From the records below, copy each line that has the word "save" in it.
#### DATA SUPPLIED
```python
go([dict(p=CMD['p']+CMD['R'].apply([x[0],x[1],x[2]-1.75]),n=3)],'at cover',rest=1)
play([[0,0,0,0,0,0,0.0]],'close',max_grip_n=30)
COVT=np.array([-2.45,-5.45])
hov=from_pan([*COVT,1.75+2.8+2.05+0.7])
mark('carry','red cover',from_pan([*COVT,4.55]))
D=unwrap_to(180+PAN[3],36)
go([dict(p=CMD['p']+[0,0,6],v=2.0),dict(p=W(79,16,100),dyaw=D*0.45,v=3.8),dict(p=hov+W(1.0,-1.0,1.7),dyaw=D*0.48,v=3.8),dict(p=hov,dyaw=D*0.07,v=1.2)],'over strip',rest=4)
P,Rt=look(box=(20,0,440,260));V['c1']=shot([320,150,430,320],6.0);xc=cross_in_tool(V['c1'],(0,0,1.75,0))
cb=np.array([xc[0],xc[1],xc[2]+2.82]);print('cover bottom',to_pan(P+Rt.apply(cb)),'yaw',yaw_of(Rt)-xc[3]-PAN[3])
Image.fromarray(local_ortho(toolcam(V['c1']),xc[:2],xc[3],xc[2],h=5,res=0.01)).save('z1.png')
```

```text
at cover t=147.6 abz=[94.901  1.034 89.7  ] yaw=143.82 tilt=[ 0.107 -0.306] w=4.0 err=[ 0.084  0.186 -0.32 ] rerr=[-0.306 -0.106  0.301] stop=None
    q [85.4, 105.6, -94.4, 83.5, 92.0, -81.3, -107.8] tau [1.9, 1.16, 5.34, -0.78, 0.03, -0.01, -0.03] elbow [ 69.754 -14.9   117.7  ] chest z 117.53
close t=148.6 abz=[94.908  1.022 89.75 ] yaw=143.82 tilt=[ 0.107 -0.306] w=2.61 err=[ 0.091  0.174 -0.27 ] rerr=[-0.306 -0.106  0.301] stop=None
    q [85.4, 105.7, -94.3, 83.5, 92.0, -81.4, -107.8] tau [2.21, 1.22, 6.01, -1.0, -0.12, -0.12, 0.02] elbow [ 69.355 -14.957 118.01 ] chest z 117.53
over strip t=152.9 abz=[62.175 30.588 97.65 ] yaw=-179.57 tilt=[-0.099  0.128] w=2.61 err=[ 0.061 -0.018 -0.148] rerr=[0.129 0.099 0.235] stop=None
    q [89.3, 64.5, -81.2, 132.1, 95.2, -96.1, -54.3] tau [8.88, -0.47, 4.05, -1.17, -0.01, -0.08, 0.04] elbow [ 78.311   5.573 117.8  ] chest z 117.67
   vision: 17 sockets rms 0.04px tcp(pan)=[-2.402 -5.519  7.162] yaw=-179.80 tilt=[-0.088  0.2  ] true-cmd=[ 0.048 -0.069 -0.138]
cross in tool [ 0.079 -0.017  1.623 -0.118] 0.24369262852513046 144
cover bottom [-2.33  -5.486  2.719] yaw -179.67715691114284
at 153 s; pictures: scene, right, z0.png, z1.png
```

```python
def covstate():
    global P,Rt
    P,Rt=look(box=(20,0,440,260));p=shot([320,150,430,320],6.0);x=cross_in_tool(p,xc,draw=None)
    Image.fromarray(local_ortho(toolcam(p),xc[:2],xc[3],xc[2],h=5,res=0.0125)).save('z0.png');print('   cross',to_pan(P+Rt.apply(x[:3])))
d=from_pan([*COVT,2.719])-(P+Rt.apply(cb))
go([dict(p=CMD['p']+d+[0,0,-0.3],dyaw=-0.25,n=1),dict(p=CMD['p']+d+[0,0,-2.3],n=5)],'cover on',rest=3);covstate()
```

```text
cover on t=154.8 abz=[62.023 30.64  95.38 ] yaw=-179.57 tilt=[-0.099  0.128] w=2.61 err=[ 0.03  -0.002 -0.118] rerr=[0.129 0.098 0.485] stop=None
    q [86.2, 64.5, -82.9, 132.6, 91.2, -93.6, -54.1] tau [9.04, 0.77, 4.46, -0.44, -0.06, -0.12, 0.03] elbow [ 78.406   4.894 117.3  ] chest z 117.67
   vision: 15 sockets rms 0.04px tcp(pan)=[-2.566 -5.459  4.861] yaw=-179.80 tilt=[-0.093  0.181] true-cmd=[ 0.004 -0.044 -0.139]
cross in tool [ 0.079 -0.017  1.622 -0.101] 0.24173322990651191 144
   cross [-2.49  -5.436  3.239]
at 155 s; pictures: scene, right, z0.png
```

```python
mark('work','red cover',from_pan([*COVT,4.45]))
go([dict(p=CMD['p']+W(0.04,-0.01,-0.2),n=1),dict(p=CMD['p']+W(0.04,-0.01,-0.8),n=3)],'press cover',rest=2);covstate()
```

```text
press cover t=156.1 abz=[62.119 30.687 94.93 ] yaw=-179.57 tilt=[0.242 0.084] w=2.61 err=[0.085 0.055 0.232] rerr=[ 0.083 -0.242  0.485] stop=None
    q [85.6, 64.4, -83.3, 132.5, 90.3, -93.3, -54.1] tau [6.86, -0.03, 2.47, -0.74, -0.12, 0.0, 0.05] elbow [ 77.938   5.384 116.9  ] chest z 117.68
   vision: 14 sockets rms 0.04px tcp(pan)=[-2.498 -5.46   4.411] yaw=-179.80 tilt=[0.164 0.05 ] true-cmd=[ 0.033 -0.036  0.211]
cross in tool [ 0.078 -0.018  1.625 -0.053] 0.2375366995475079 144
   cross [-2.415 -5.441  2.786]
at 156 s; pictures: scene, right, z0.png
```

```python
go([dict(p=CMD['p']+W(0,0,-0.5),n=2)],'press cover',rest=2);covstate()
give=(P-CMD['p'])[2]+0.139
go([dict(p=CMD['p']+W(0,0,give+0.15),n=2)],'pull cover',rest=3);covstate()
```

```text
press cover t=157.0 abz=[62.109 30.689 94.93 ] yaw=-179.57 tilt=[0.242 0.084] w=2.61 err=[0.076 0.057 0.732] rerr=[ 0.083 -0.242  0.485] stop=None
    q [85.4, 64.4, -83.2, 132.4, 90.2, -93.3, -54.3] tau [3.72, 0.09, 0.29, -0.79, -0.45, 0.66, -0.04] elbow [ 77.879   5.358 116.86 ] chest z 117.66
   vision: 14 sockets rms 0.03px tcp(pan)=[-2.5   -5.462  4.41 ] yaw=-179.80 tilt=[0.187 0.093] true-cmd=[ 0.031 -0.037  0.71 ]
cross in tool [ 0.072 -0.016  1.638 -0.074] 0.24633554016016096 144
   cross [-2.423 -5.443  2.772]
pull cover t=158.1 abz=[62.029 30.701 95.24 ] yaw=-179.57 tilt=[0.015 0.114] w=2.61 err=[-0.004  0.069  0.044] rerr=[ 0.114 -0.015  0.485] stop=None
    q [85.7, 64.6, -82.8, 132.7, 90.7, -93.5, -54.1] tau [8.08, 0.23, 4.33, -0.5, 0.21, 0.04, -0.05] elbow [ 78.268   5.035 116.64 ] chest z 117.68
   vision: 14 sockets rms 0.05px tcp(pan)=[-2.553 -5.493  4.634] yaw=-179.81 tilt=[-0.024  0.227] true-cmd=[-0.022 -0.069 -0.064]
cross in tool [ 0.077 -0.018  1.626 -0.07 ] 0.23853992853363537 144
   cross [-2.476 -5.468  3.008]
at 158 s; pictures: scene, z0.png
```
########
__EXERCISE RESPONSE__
Image.fromarray(local_ortho(toolcam(V['c1']),xc[:2],xc[3],xc[2],h=5,res=0.01)).save('z1.png')
    Image.fromarray(local_ortho(toolcam(p),xc[:2],xc[3],xc[2],h=5,res=0.0125)).save('z0.png');print('   cross',to_pan(P+Rt.apply(x[:3])))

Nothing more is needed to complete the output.